Good design you really don’t notice. Bad design, you do. But great design is super-inspirational—it makes you happy; it makes you want to continue to experience and enjoy it, whether it’s a product or a space; it makes you want to come back and stay.

That’s more important than ever, given how much we’ve all been forced to stay home—and often also work at home—during this last year and a half.

Well, the home is the most important place and a reflection of your personal style—that much has not changed. People are now just really putting in the time, the money, the consideration about how they live in it and what they interact with every day.

For example, we just commissioned a desk from Ross Hansen. He’s a landscape artist and designer with Volume Gallery in Chicago, and he does limited-run furniture pieces. The client collects art and wanted something that was literally a sculpture in the room, but that they could use. And so Ross came up with this very sculptural desk design that really both serves as art and satisfies a function, using this composite resin material that almost looks like marble.

You regularly bring artists into your design practice. Why is that?

The thing is, artists have their own point of view, and that’s something that I’m drawn to. Coming together and seeing how their minds work when we do something that they haven’t done before—it’s just incredible.

If you look at the commission that we did with Ben Medansky [at the Proper Hotel, opening in Downtown L.A.], his medium is ceramic. It has a lot of dimension to it, and we commissioned him to design this really large, 70-foot wall of his tile installations for the swimming pool suite—which sounds odd, but the hotel used to be a YMCA and we had to leave a lot of the existing architectural features, so the suite literally has a swimming pool in it—like, a large one.

Ben and I met six to eight times, whether it was on site, or in my studio, or at his studio, and we did mock-ups and studied and really came together. I really liked that exploration: having a piece designed by this local artist that is one-of-a-kind and specifically for that space.

How do these collaborations come about?

Visiting artist studios is one of my favorite things to do. I was at Katie Stout’s studio in Brooklyn, and she had this hand-painted resin sample, literally on her floor. And I was like, “This is so amazing.” I was working on a client’s house—this client loves color, loves the Memphis period—and I asked Katie, “Can I commission you to do a piece of furniture with this as the inspiration?” So she made this cabinet with that composite material, and then added these hand-sculpted bronze handles and legs. This piece came out of that visit. It’s spectacular, it’s meaningful, and it was great working with her.

The Victor Vasarely piece at Wearstler’s house. Photo: Grey Crawford.

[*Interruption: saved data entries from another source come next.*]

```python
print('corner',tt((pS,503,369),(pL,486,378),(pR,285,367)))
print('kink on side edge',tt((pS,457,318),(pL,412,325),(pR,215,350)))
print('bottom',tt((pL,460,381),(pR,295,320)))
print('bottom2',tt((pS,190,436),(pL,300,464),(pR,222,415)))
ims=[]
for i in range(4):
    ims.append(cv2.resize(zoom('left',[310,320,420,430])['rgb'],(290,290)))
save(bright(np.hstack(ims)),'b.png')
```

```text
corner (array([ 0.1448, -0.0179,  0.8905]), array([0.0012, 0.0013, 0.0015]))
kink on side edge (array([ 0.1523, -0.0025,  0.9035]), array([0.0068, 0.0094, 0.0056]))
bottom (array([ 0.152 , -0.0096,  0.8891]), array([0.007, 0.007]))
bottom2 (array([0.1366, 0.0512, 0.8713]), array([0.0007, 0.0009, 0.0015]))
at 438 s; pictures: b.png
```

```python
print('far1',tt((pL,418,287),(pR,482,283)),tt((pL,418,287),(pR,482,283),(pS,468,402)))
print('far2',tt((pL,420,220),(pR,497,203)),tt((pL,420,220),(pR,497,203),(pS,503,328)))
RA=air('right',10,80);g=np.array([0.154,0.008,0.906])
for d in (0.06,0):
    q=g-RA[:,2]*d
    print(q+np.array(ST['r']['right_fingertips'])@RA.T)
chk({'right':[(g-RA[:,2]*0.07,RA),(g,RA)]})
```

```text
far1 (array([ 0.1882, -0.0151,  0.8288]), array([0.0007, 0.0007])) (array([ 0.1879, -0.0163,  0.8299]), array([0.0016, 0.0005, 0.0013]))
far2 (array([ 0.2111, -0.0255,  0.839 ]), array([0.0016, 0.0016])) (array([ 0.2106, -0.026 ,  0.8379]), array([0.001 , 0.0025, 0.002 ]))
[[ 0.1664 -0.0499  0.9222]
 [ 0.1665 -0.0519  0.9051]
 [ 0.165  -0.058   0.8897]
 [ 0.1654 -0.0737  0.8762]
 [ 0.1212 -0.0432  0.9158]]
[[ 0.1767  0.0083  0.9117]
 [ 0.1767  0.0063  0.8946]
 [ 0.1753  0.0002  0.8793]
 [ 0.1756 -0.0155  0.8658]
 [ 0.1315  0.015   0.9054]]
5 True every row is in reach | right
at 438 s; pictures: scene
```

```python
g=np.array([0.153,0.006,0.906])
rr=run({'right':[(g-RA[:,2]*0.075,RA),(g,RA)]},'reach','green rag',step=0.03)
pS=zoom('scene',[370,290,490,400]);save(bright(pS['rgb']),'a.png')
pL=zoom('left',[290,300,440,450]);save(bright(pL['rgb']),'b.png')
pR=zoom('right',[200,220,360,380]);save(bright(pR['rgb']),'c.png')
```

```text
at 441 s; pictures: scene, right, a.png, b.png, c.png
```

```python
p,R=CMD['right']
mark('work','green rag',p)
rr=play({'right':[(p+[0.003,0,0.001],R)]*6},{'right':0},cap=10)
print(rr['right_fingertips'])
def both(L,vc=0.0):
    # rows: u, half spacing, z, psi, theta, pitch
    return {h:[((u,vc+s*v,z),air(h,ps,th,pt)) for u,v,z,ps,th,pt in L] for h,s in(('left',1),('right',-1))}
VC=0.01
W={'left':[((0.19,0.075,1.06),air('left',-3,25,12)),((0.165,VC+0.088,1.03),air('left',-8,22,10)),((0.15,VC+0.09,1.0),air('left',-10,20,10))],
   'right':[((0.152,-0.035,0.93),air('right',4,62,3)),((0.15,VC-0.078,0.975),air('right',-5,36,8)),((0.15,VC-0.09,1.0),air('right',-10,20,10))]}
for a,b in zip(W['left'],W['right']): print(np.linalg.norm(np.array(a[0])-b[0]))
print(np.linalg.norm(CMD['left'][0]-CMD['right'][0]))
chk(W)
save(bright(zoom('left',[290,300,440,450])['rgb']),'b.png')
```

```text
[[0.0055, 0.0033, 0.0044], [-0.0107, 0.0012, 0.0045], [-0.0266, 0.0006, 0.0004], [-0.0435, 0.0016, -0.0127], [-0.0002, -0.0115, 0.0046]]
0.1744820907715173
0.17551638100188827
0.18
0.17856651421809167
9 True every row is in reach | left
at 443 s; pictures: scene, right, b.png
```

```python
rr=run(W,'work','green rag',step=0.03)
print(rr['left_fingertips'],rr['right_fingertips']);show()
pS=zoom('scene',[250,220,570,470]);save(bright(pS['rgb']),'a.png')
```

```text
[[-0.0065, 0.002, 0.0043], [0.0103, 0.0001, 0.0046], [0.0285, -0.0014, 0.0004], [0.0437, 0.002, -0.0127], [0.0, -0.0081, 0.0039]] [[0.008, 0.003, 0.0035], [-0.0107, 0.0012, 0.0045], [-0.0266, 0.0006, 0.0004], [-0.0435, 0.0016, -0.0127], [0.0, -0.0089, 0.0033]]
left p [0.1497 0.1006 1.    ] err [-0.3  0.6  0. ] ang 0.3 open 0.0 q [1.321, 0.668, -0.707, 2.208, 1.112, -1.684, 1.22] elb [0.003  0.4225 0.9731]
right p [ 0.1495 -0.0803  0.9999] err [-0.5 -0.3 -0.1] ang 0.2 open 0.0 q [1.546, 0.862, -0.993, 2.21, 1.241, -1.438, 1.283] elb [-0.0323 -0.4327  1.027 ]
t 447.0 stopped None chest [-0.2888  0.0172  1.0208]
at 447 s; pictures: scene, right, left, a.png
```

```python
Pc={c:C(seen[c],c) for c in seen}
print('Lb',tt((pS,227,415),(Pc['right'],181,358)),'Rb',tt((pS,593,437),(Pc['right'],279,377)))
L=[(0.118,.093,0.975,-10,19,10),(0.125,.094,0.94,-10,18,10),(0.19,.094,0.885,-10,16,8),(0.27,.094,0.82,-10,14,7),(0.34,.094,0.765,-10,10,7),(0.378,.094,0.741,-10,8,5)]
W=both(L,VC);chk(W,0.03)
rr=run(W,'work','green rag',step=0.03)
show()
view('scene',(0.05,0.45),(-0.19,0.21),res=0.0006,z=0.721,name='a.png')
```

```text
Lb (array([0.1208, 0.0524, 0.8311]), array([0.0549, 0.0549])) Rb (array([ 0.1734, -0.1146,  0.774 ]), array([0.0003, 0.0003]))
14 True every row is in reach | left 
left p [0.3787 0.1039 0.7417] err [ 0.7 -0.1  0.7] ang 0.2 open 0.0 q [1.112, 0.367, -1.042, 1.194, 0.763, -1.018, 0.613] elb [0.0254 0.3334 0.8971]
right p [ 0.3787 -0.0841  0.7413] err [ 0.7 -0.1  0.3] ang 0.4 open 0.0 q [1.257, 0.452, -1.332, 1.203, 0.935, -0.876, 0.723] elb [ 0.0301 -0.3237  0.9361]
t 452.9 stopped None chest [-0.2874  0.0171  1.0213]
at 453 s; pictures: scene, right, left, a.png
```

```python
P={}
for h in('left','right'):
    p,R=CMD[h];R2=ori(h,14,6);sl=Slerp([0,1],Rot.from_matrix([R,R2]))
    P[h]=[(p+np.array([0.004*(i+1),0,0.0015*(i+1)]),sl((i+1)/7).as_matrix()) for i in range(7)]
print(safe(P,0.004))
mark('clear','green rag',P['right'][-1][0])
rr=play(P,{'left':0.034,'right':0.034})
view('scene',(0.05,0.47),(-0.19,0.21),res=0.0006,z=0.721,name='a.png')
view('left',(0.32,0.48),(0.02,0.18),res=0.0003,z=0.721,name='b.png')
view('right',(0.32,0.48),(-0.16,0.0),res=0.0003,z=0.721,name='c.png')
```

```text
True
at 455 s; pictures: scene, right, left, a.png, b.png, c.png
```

Which artist has been the most formative for you as a designer?

I would say Victor Vasarely. When I was in high school, I loved graphic design, and I was always super-intrigued by his work. I loved the three-dimensional quality—it’s probably why I ended up going from graphic design into architecture and interiors.

I have a piece of his that’s about 16-by-16—it has spheres that create this kind of pop art trompe l’oeil. I’ve had it for probably 20 years. It was in our master bedroom for a long time, and now it’s in a corridor off the entrance vestibule—in a nice, prominent place.

You’ve worked on projects with everyone from the urban gardener and fashion designer Ron Finley to the Very Gay Paint duo. What do you look for in a collaborator?

I am drawn to creatives who are somewhat subversive or challenge the status quo. That is what modernity is all about, and how we drive a conversation forward as a community. I’m naturally inspired by new voices—if we have the opportunity to collaborate, all the better! That’s where my learning process really starts.